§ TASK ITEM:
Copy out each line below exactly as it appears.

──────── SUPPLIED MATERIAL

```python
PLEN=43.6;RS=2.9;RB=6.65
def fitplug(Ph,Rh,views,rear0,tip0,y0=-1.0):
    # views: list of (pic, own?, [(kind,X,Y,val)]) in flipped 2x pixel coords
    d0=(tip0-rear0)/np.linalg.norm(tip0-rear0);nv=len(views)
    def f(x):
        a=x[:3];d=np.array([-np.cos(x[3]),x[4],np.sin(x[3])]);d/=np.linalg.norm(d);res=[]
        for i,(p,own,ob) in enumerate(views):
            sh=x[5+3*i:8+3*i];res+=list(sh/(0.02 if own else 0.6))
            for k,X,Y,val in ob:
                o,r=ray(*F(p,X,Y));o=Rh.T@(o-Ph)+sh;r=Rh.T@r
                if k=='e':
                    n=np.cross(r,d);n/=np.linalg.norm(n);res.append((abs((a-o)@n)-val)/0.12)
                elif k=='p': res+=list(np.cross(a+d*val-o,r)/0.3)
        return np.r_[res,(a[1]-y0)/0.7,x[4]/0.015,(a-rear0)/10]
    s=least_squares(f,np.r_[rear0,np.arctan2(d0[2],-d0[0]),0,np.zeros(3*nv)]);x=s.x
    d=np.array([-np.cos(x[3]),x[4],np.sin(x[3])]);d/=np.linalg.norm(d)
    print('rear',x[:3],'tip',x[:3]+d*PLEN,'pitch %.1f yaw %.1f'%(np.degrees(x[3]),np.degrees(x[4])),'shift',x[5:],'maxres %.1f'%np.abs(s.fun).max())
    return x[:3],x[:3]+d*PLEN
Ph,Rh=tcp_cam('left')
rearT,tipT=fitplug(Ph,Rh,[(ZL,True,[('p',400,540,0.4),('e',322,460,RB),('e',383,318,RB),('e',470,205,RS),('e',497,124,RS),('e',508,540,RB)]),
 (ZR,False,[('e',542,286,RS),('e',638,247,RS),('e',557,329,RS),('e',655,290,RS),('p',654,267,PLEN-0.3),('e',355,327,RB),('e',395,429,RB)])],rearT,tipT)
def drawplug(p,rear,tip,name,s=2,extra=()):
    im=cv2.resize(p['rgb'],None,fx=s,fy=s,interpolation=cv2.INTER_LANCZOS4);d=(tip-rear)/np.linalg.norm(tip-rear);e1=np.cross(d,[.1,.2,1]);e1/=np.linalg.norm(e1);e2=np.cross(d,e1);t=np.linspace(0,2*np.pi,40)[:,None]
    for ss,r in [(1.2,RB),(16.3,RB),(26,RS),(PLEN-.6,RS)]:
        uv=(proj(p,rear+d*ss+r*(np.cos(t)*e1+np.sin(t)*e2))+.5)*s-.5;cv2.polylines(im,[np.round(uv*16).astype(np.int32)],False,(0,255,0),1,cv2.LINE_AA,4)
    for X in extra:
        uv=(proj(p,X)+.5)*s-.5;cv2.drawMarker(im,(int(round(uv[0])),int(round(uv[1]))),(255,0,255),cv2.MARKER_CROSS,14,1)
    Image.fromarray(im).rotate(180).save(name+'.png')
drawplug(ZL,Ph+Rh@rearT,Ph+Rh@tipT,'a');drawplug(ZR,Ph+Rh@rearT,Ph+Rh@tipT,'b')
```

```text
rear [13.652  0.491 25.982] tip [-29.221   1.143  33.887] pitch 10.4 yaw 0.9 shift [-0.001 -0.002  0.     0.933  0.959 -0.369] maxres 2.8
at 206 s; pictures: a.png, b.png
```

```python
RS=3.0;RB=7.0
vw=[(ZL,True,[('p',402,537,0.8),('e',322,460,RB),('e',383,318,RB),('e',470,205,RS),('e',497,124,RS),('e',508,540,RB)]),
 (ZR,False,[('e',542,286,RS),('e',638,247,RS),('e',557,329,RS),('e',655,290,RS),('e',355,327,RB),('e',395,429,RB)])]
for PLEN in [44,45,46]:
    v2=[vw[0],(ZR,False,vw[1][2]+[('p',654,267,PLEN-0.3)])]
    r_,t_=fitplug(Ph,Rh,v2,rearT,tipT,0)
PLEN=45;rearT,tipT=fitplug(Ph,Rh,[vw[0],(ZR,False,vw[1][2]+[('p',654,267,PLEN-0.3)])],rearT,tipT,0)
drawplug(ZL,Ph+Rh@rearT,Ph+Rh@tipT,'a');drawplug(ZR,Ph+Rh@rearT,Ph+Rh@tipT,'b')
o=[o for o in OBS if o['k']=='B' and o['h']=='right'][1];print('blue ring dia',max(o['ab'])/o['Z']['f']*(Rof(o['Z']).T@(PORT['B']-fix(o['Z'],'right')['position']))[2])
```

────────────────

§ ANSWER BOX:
```python
PLEN=43.6;RS=2.9;RB=6.65
def fitplug(Ph,Rh,views,rear0,tip0,y0=-1.0):
    # views: list of (pic, own?, [(kind,X,Y,val)]) in flipped 2x pixel coords
    d0=(tip0-rear0)/np.linalg.norm(tip0-rear0);nv=len(views)
    def f(x):
        a=x[:3];d=np.array([-np.cos(x[3]),x[4],np.sin(x[3])]);d/=np.linalg.norm(d);res=[]
        for i,(p,own,ob) in enumerate(views):
            sh=x[5+3*i:8+3*i];res+=list(sh/(0.02 if own else 0.6))
            for k,X,Y,val in ob:
                o,r=ray(*F(p,X,Y));o=Rh.T@(o-Ph)+sh;r=Rh.T@r
                if k=='e':
                    n=np.cross(r,d);n/=np.linalg.norm(n);res.append((abs((a-o)@n)-val)/0.12)
                elif k=='p': res+=list(np.cross(a+d*val-o,r)/0.3)
        return np.r_[res,(a[1]-y0)/0.7,x[4]/0.015,(a-rear0)/10]
    s=least_squares(f,np.r_[rear0,np.arctan2(d0[2],-d0[0]),0,np.zeros(3*nv)]);x=s.x
    d=np.array([-np.cos(x[3]),x[4],np.sin(x[3])]);d/=np.linalg.norm(d)
    print('rear',x[:3],'tip',x[:3]+d*PLEN,'pitch %.1f yaw %.1f'%(np.degrees(x[3]),np.degrees(x[4])),'shift',x[5:],'maxres %.1f'%np.abs(s.fun).max())
    return x[:3],x[:3]+d*PLEN
Ph,Rh=tcp_cam('left')
rearT,tipT=fitplug(Ph,Rh,[(ZL,True,[('p',400,540,0.4),('e',322,460,RB),('e',383,318,RB),('e',470,205,RS),('e',497,124,RS),('e',508,540,RB)]),
 (ZR,False,[('e',542,286,RS),('e',638,247,RS),('e',557,329,RS),('e',655,290,RS),('p',654,267,PLEN-0.3),('e',355,327,RB),('e',395,429,RB)])],rearT,tipT)
def drawplug(p,rear,tip,name,s=2,extra=()):
    im=cv2.resize(p['rgb'],None,fx=s,fy=s,interpolation=cv2.INTER_LANCZOS4);d=(tip-rear)/np.linalg.norm(tip-rear);e1=np.cross(d,[.1,.2,1]);e1/=np.linalg.norm(e1);e2=np.cross(d,e1);t=np.linspace(0,2*np.pi,40)[:,None]
    for ss,r in [(1.2,RB),(16.3,RB),(26,RS),(PLEN-.6,RS)]:
        uv=(proj(p,rear+d*ss+r*(np.cos(t)*e1+np.sin(t)*e2))+.5)*s-.5;cv2.polylines(im,[np.round(uv*16).astype(np.int32)],False,(0,255,0),1,cv2.LINE_AA,4)
    for X in extra:
        uv=(proj(p,X)+.5)*s-.5;cv2.drawMarker(im,(int(round(uv[0])),int(round(uv[1]))),(255,0,255),cv2.MARKER_CROSS,14,1)
    Image.fromarray(im).rotate(180).save(name+'.png')
drawplug(ZL,Ph+Rh@rearT,Ph+Rh@tipT,'a');drawplug(ZR,Ph+Rh@rearT,Ph+Rh@tipT,'b')
```

```text
rear [13.652  0.491 25.982] tip [-29.221   1.143  33.887] pitch 10.4 yaw 0.9 shift [-0.001 -0.002  0.     0.933  0.959 -0.369] maxres 2.8
at 206 s; pictures: a.png, b.png
```

```python
RS=3.0;RB=7.0
vw=[(ZL,True,[('p',402,537,0.8),('e',322,460,RB),('e',383,318,RB),('e',470,205,RS),('e',497,124,RS),('e',508,540,RB)]),
 (ZR,False,[('e',542,286,RS),('e',638,247,RS),('e',557,329,RS),('e',655,290,RS),('e',355,327,RB),('e',395,429,RB)])]
for PLEN in [44,45,46]:
    v2=[vw[0],(ZR,False,vw[1][2]+[('p',654,267,PLEN-0.3)])]
    r_,t_=fitplug(Ph,Rh,v2,rearT,tipT,0)
PLEN=45;rearT,tipT=fitplug(Ph,Rh,[vw[0],(ZR,False,vw[1][2]+[('p',654,267,PLEN-0.3)])],rearT,tipT,0)
drawplug(ZL,Ph+Rh@rearT,Ph+Rh@tipT,'a');drawplug(ZR,Ph+Rh@rearT,Ph+Rh@tipT,'b')
o=[o for o in OBS if o['k']=='B' and o['h']=='right'][1];print('blue ring dia',max(o['ab'])/o['Z']['f']*(Rof(o['Z']).T@(PORT['B']-fix(o['Z'],'right')['position']))[2])
```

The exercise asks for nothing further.